Pero no deberían ser los únicos criterios, tan inhumanamente crematísticos, a la hora de poner en marcha, acrecentar o, eventualmente, cerrar el negocio. Porque lo que hay detrás no son planchas de aluminio o cajas de tornillos, sino personas. Y tras ellas, un montón de familias que dependen del trabajo honrado que se lleva a cabo cada día, con su justa remuneración y la dignidad que entraña tener un trabajo honesto que no tiene manchadas sus manos ni de corrupción ni de sangre.

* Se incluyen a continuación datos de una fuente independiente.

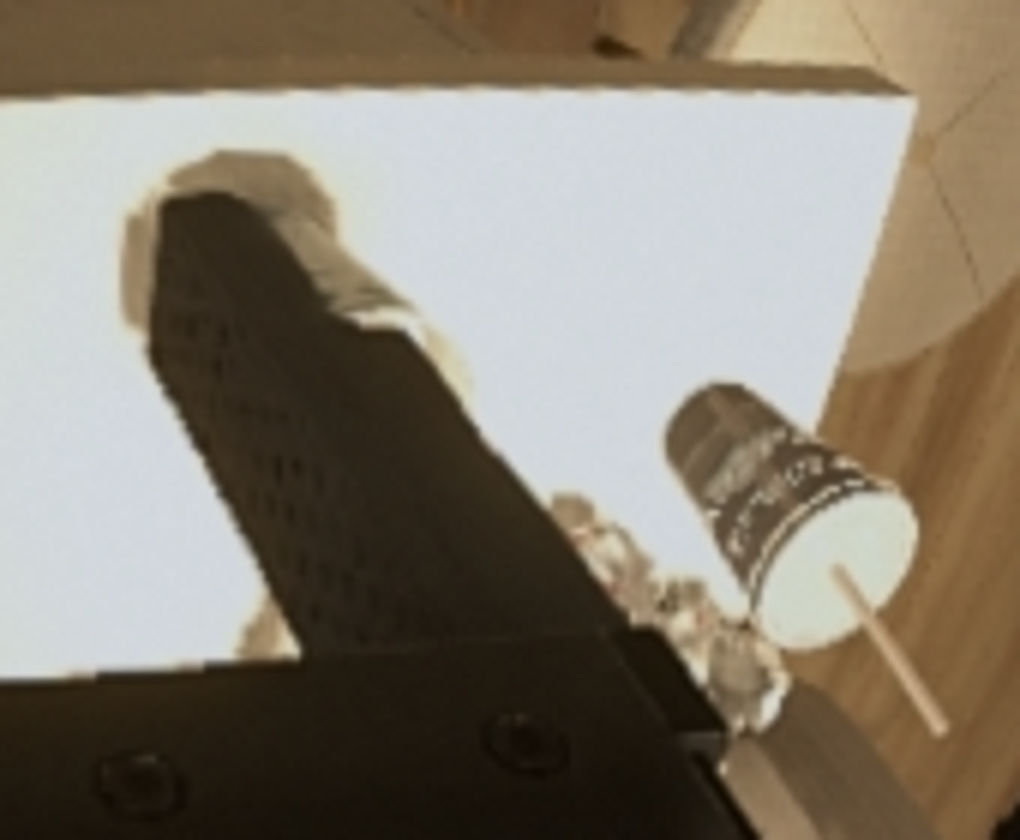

Si ante un momento de recesión económica o ante unas cuentas que no eran las que se esperaban se decide cerrar toda una factoría mandando a la incertidumbre angustiosa a tantas personas y a sus correspondientes familias, entonces nos encontramos con una tragedia realmente inhumana, donde los trabajadores se han usado y luego se tiran cuando se juzgan prescindibles laboralmente hablando, dando un portazo a lo que se venía haciendo allí simplemente porque ya no se gana tanto, ya no aporta tanta riqueza como antes, ya no resulta ventajoso para el lucro soñado y programado por los magnates.
El Papa Francisco lo ha dicho con el dolor que entraña una decisión de tan terribles consecuencias: «Así como el mandamiento de «no matar» pone un límite claro para asegurar el valor de la vida humana, hoy tenemos que decir “no a una economía de la exclusión y la inequidad”. Esa economía mata… Hoy todo entra dentro del juego de la competitividad y de la ley del más fuerte, donde el poderoso se come al más débil. Como consecuencia de esta situación, grandes masas de la población se ven excluidas y marginadas: sin trabajo, sin horizontes, sin salida. Se considera al ser humano en sí mismo como un bien de consumo, que se puede usar y luego tirar. Hemos dado inicio a la cultura del “descarte” que, además, se promueve. Ya no se trata simplemente del fenómeno de la explotación y de la opresión, sino de algo nuevo: los excluidos no son “explotados” sino desechos, “sobrantes”» (Evangelii gaudium, 53).
Toda mi solidaridad con las familias afectadas, con estos trabajadores que pueden ir a la calle. Lo siento de veras. Rezo por su solución justa y generosa y para que la llama de esperanza de esta gente no se apague jamás ni haya nada que de modo fatal la desarme.